In this post, I’ll tell you why I did it and give you some data about why you might consider it, too.
The Landscape
Marlin is written in C and burned into a 3D printer’s flash memory. It does a lot. It receives G-code commands, interprets them, and translates them to meaningful actions on the hardware. Modern versions handle automatic transformations to account for lumpy beds, input shaping to reduce shaking, and linear advance to produce better prints.
It might seem simple to control a 3D printer, but there are lots of little details to take into account. For example, if you are moving the head between two XY coordinates and you expect a certain flow rate, then you have to figure out how fast to turn the steppers to get the right amount of plastic out over that time. You also may have to retract before you start a move, make sure temperatures are stable, and transform the actual coordinates based on bed leveling data. There’s a lot going on.
Klipper does the exact same job, but it does it differently. On the 3D printer board is a tiny piece of software that does very little. It’s a bit like a device driver for the printer. All by itself, it does nothing. But it can handle very basic commands that describe how to move the machine.
All the rest of the processing you expect to happen now runs on some Linux computer. That is very often a Raspberry Pi, but it could be a spare laptop, your desktop computer, or anything that will run a reasonable Linux install. Several vendors even sell single-board computers with touchscreens made specifically for running this part of Klipper.
However, even though a screen is nice, you don’t really need it. I’ll talk about that more later.
The Problem
Historically, Klipper was a way to break out of the limitations of using tiny 8-bit controller boards with limited memory. These days, you can get plenty of powerful 3D printer controller boards, so that isn’t as much of an issue as it used to be.
Instead, I have another problem. The build. One of my printers is a custom printer that doesn’t really match any other printer in the world. So, I have to build my own version of Marlin. That’s actually not very hard to do. However, there are two things that are very annoying. First, you have to flash the firmware. The printer uses DFU, and I have brought out the “bootload” switch, but it is still a pain, and I possibly will brick the printer if I make a mistake. A recoverable brick, but still.
But the real problem is keeping my version of Marlin up to date with the official version. The version I have running now is old enough to not have some of the cool features, so I would have to merge the mainline in with my fork. Can it be done? Of course. But it’s awkward, and the longer you wait, the worse it gets.

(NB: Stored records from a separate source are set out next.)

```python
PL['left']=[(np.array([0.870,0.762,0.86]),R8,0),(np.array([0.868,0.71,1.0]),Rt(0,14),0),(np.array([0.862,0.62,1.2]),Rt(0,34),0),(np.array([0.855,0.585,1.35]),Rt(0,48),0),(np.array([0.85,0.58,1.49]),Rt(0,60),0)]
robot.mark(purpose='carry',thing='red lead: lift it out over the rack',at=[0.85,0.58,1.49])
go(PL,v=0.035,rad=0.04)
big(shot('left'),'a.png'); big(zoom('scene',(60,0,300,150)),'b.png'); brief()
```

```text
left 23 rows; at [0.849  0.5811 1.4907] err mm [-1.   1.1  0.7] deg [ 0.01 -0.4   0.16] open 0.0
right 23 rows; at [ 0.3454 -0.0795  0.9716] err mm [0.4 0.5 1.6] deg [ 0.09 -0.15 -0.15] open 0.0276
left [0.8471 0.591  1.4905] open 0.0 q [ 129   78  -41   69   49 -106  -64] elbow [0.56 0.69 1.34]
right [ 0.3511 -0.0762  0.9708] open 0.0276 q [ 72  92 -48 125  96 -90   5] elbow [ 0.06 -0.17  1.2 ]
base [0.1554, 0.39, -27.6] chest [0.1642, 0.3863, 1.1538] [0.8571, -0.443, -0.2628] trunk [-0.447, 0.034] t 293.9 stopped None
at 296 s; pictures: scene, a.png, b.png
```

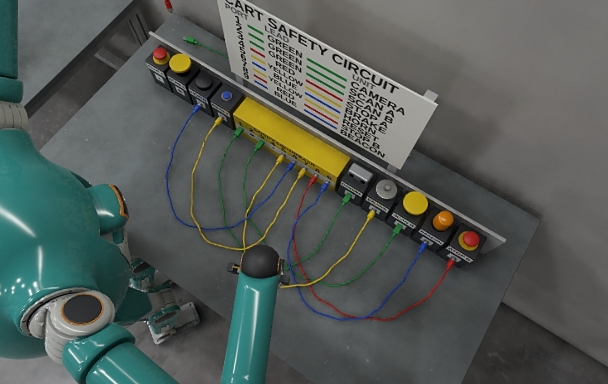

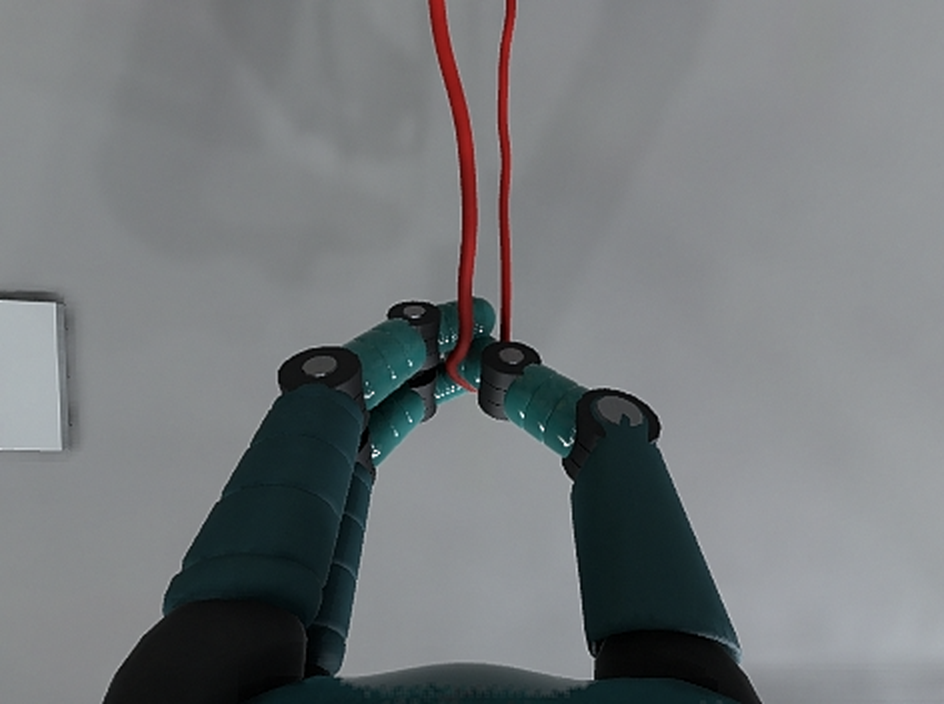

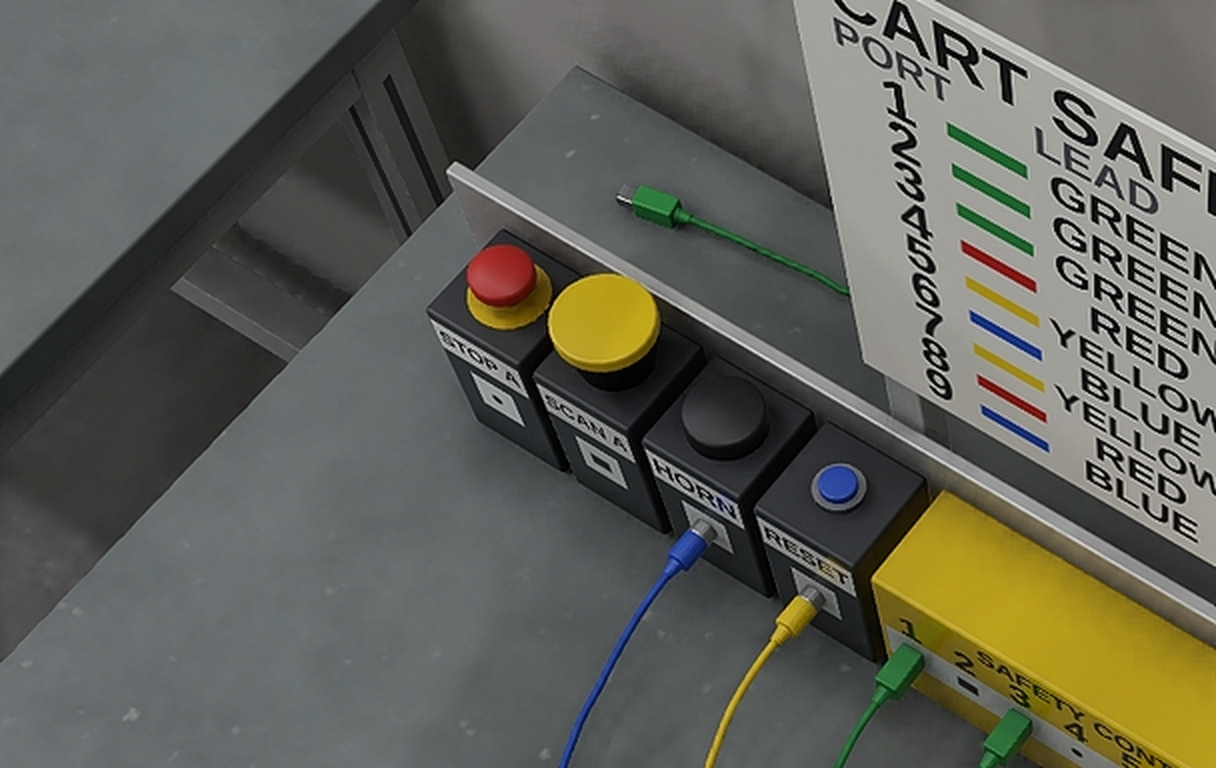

For a recent 3D printing class I sometimes teach, I picked up two cheap printers that had great support for Klipper, so they were my guinea pigs before I attempted to switch over to the custom printer.
I should note that Klipper, I think, appeals to people who like tweaking settings and editing configuration files. Since you’re reading Hackaday, there’s a good chance that describes you. But if you despise opening a Bash shell and entering text, you might think about avoiding Klipper. While the UIs do a good job of protecting you from most of this, there’s going to be times when you’ll need to get your hands dirty.
Is Klipper the Solution?
You do have to flash a small program over to your board to run Klipper, but once you do it, you very likely will never do it again. If you are dissatisfied, you can flash Marlin back and there’s no harm done. Just make sure you can get your hands on a stock firmware image for your printer before you start making any changes. In my case, I do have the ability to go back to Marlin if I ever wanted to. But at this point, the only reason I’d make the switch back was if I planned on selling the machine to a beginner.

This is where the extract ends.